The ACademy (AC is the city of Aachen's license plate) is a joint project initiative founded in 2021 by an interdisciplinary team from RWTH Aachen University's Built and Lived Environment profile area with an administrative team from the Citizen Dialogue and Urban Development, Planning and Mobility Infrastructure departments under the leadership of the City Management.
The work of the ACademy is based on three interconnected initial theses for the development of Aachen's inner city: 1. new alliances and cooperations - from coexistence to new synergies, 2. inner city vitality in the triad of the perspectives of use "everyday", "special" and "productive" inner city and 3. inner city change requires a change of actors - linking a spatial-functional and a management perspective.
The three initial theses and their interrelationships form the basis for both the ACademy process and the development of a conceptual framework. In the following, the inner city is understood as an interaction of "urban scenes". In short, an "urban scene" is
- an inner-city spatial context that can be experienced by users,
- whose characteristics, as perceived by urban users, are created by the interplay of public urban spaces, buildings, uses, services, people, and atmospheres,
- and therefore has specific qualities and a recognizable profile as well as interdependencies in interaction with the adjacent inner city spaces.

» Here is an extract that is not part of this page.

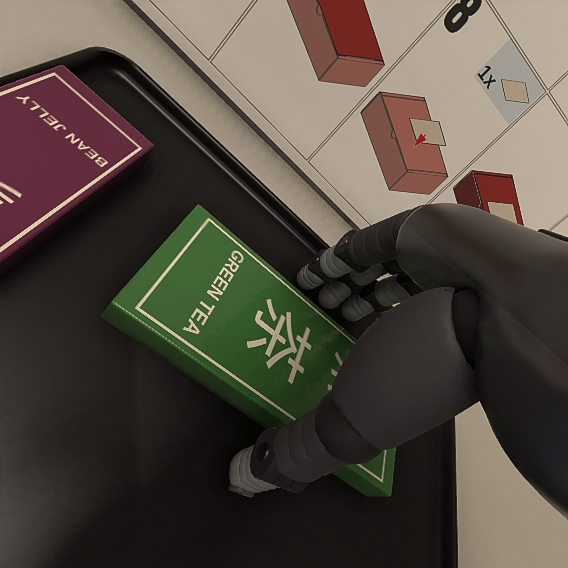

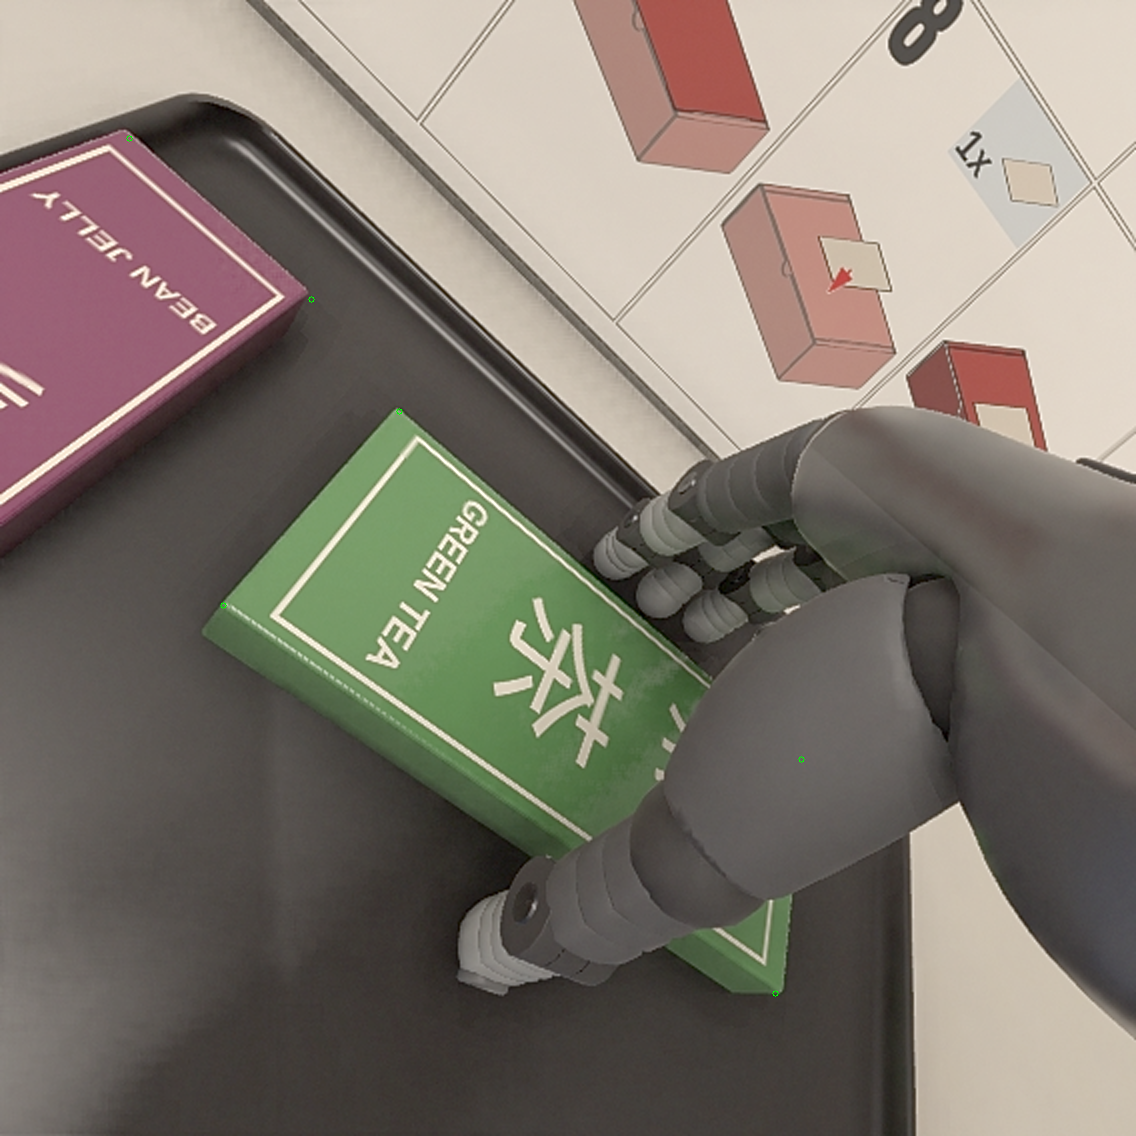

As a format, the ACademy follows the approach of a platform that initiates the development and exchange of knowledge between the university, the city administration and other people, groups, companies, etc. active in the city center. The ACademy enables a learning, cooperation and design process that is open to development and complements ongoing urban planning processes and instruments to inner-city development with low threshold, networked and sub-spatial approaches and impulses.
The ACademy aims to build up new (action) resources and skills for inner city development. A particular challenge in shaping transformation is to gain orientation and to develop and ultimately pursue paths to joint action, even in times of increased uncertainty and complexity. Linking the resources and expertise of various stakeholders plays a particularly important role here. The cooperation between RWTH and the City of Aachen within the framework of the ACademy is a first step and the opening and further development of the ACademy process with many other interested and actively contributing stakeholders - whether merchants, individual committed citizens, responsible persons in public and public welfare-oriented institutions, city politicians and students - is a second step towards increasing the resilience of Aachen's city center.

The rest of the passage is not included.